A Flight of Stairs - Amazon Top Interview Questions


Problem Statement :


There's a staircase with n steps, and you can climb up either 1 or 2 steps at a time.

Given an integer n, write a function that returns the number of unique ways you can climb the staircase. The order of the steps matters, so each different order of steps counts as a way.
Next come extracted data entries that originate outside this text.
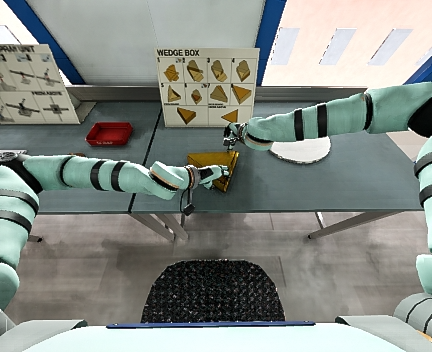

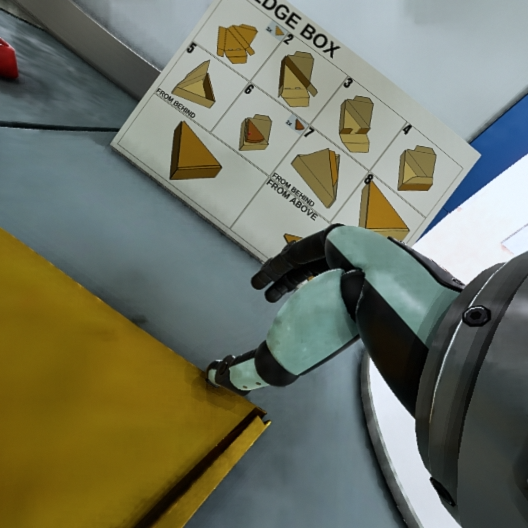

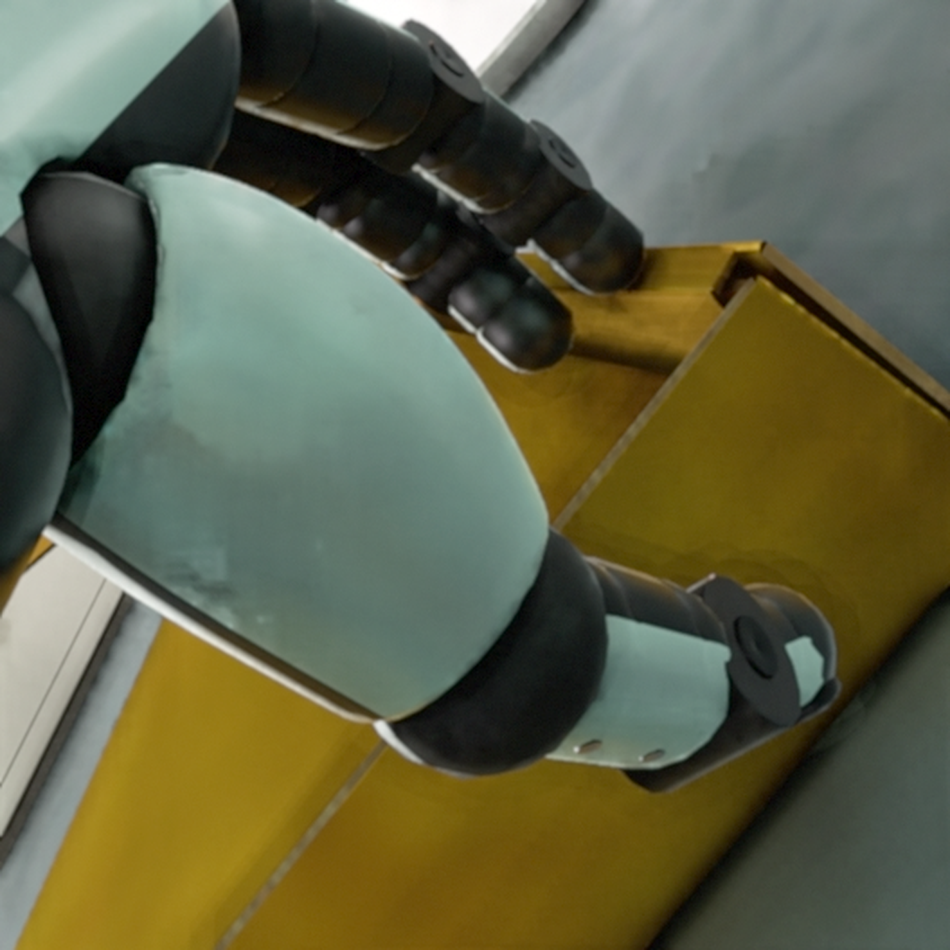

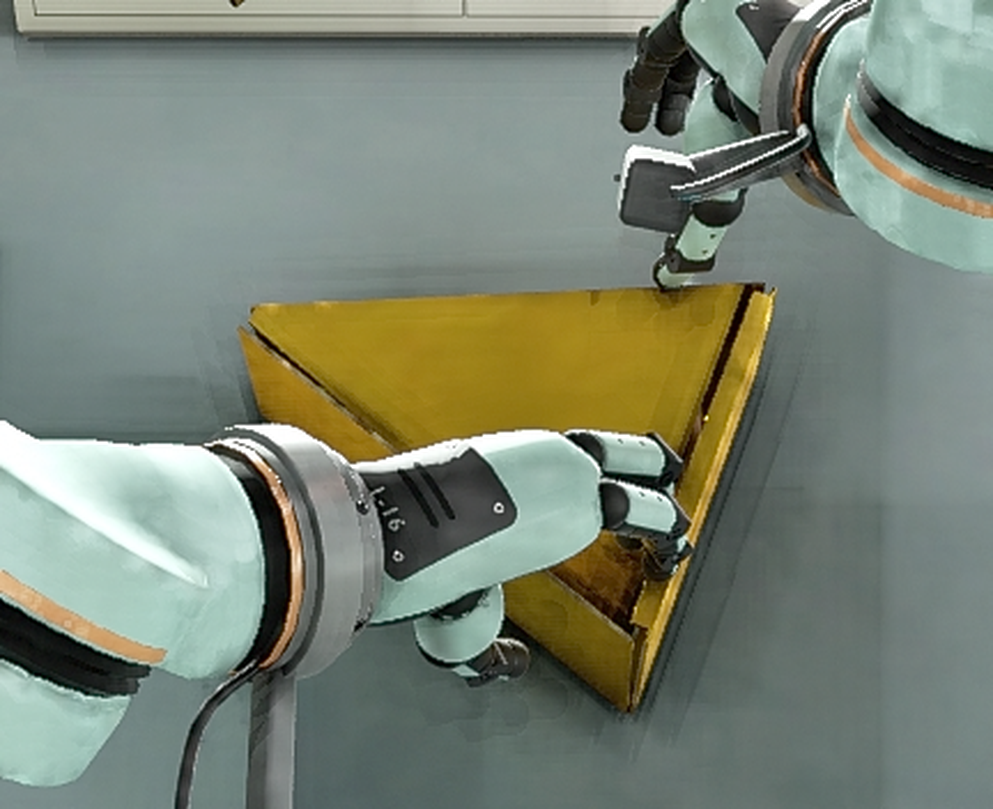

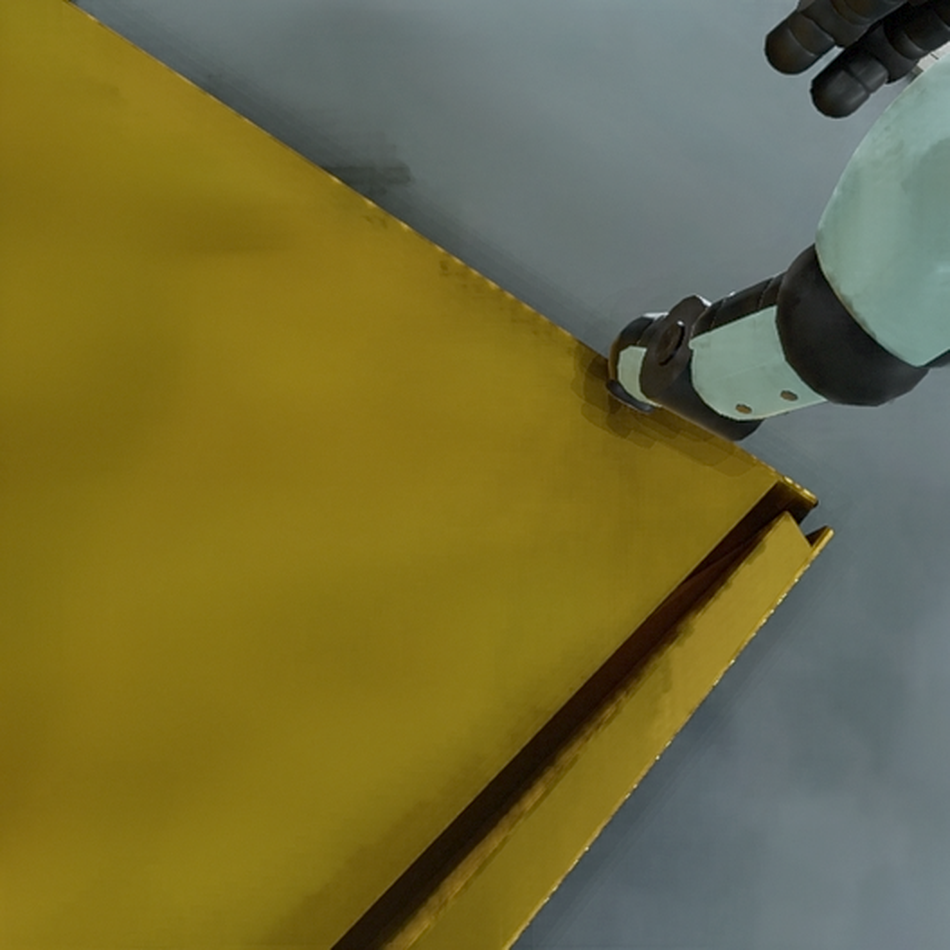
Mod the result by 10 ** 9 + 7.

Constraints

n ≤ 100,000

Example 1

Input

n = 4

Output

5

Explanation

There are 5 unique ways:

1, 1, 1, 1

2, 1, 1

1, 2, 1

1, 1, 2

2, 2

Example 2

Input

n = 1

Output

1

Explanation

There's only one way: climb up 1 step.


Example 3

Input

n = 3

Output

3

Explanation

There are three ways: [1, 1, 1], [2, 1], and [1, 2].



Solution :



title-img




                        Solution in C++ :

const int mod = 1e9 + 7;

struct mtx {
    long long int a, b, c, d;
    mtx(long long int w, long long int x, long long int y, long long int z)
        : a(w), b(x), c(y), d(z) {
    }
    mtx operator*(mtx& other) {
        mtx A(a * other.a + b * other.c, a * other.b + b * other.d, c * other.a + d * other.c,
              c * other.b + d * other.d);
        A.a %= mod;
        A.b %= mod;
        A.c %= mod;
        A.d %= mod;
        return A;
    }
};

mtx power(mtx A, long long int k) {
    mtx B(1, 0, 0, 1);
    while (k) {
        if (k & 1) {
            B = B * A;
        }
        A = A * A;
        k /= 2;
    }
    return B;
}

int solve(int n) {
    mtx A(1, 1, 1, 0);
    mtx B = power(A, n);
    // cout << B.a << " " << B.b << endl << B.c << " " << B.d << endl;
    return B.a;
}
                    


                        Solution in Java :

import java.util.*;

class Solution {
    public int solve(int n) {
        int a = 1;
        int b = 1;
        int c;
        for (int i = 2; i <= n; i++) {
            c = a;
            a = b;
            b = (b + c) % 1000000007;
        }
        return b;
    }
}
                    


                        Solution in Python : 
                            
class Solution:
    def solve(self, n):
        MOD = 10 ** 9 + 7

        def fib():
            a = b = 1
            yield a
            yield b
            while True:
                yield (a + b) % MOD
                a, b = b, (a + b) % MOD

        f = fib()
        for _ in range(n):
            next(f)
        return next(f)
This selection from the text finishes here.